CDI Miami | Tuesday September 22, 2015

5 Interesting Experiments Within MRI Scanners

Magnetic Resonance Imaging (MRI) machines are extremely sophisticated. They can detect tumors, see bone fractures, and examine electrical activity in the brain. You can conduct them in all sorts of positions: standing up, lying down, or when dancing a jig. It’s no surprise, then, that MRIs have been used for all sorts of off-the-wall experiments. Here’s some examples of the coolest types of MRI scanning:

  1. While Playing Jazz

Charles Limb, a hearing specialist at Johns Hopkins and a faulty member of the Peabody Conservatory, wanted to know hope some musicians are able to produce concert-length pieces of music that are entirely improvised, from beginning to end. So, he conducted MRI scans on the jazz pianists and rappers inside an MRI and had them perform. The imaging showed that the improvisers managed to shut off parts of their brains that handled self-monitoring.

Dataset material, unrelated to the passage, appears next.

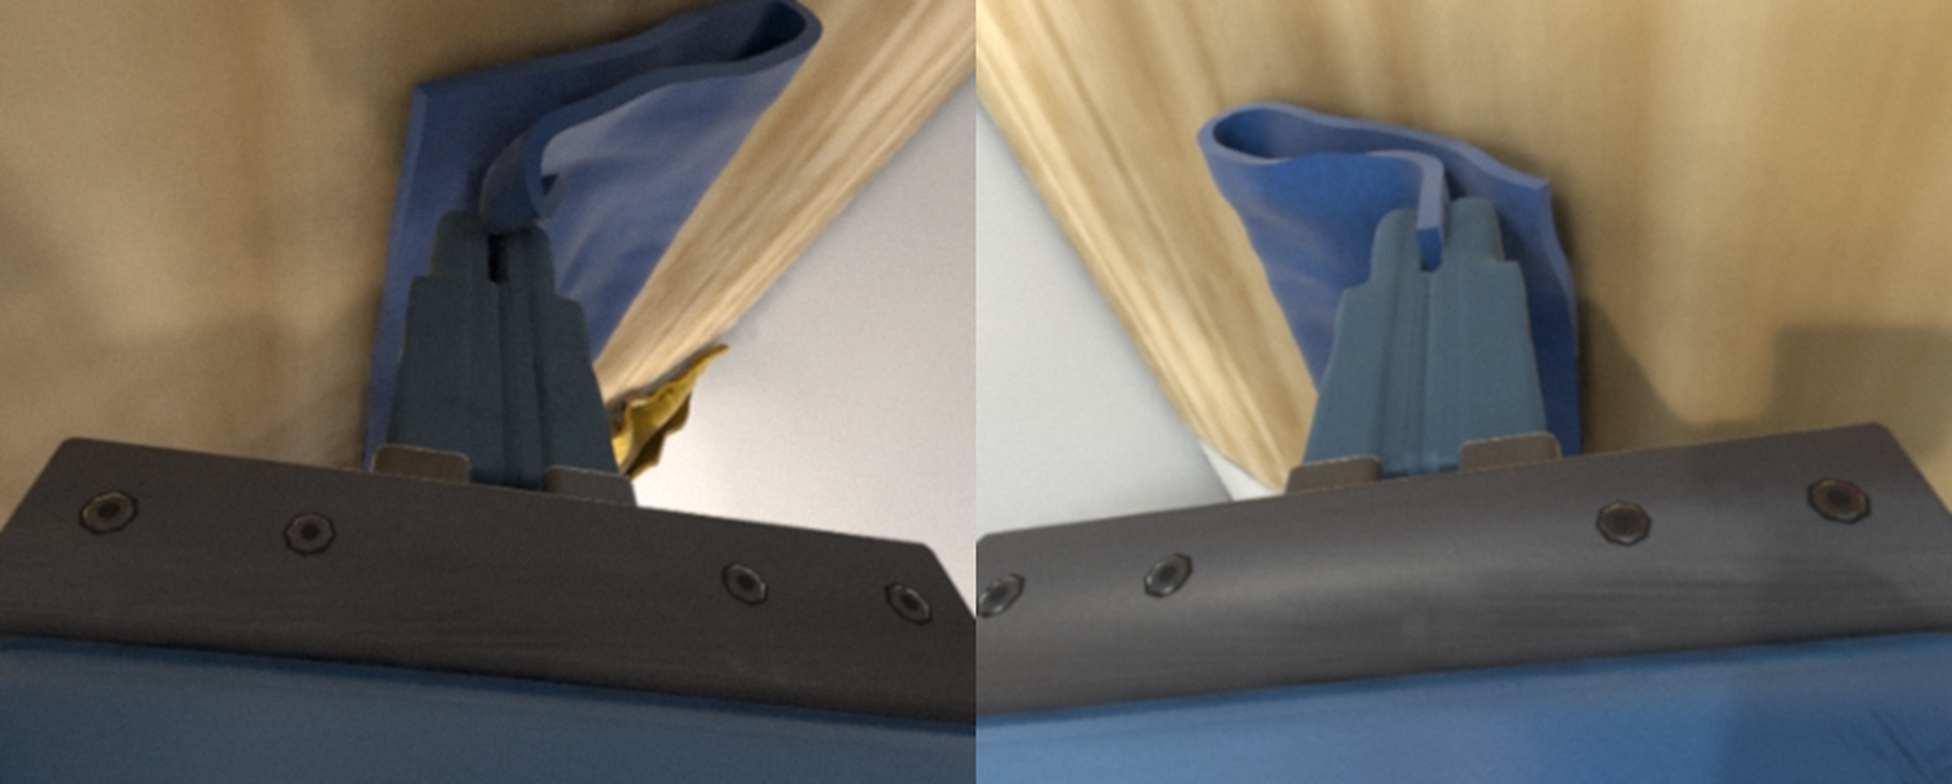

  1. While reading T.S. Eliot

When an MRI scans an actor’s brain, it noticed a particular area of the brain – the infraparietal sulcus – light up. This area is important because it handles spatial memory.

A British researcher who was working on the project, commented: “I think actors’ brains are like musicians’ brains, in that they’ve been trained to learn enormous sections of language – not by rote, but by matters of association.”

  1. While giving birth

A woman in Germany gave birth in an MRI, giving viewers a rare glimpse into the inner-workings of the birth canal. Doctors could even watch the baby’s head change shape during the process.

  1. While playing video games

Researchers at the University of Illinois researched educational science by having test subjects play a game in various positions:

“We built in aspects of shifting your attention around to different objects in the display, remembering different pieces of information, using different rules depending upon the context and the changes in the game. There’s also a very complex psychomotor control in which you use a joystick to control a spaceship. We designed a somewhat entertaining task that was complex to learn, but built in various aspects of memory and decision making and control and attention. It was used very productively in studying learning and studying strategies that might be applied to enhance ideas about how we learn and how much and how quickly we learn.” – University of Illinois

  1. When introducing snakes and spiders

Bringing snakes and spiders in the room can definitely evoke the desired effect – fear.

“We are very grateful to Nachshon for inducing intense fear in the participants of our study,” deadpans Yadin Dudai, one of the lead researchers, in a video explaining the results.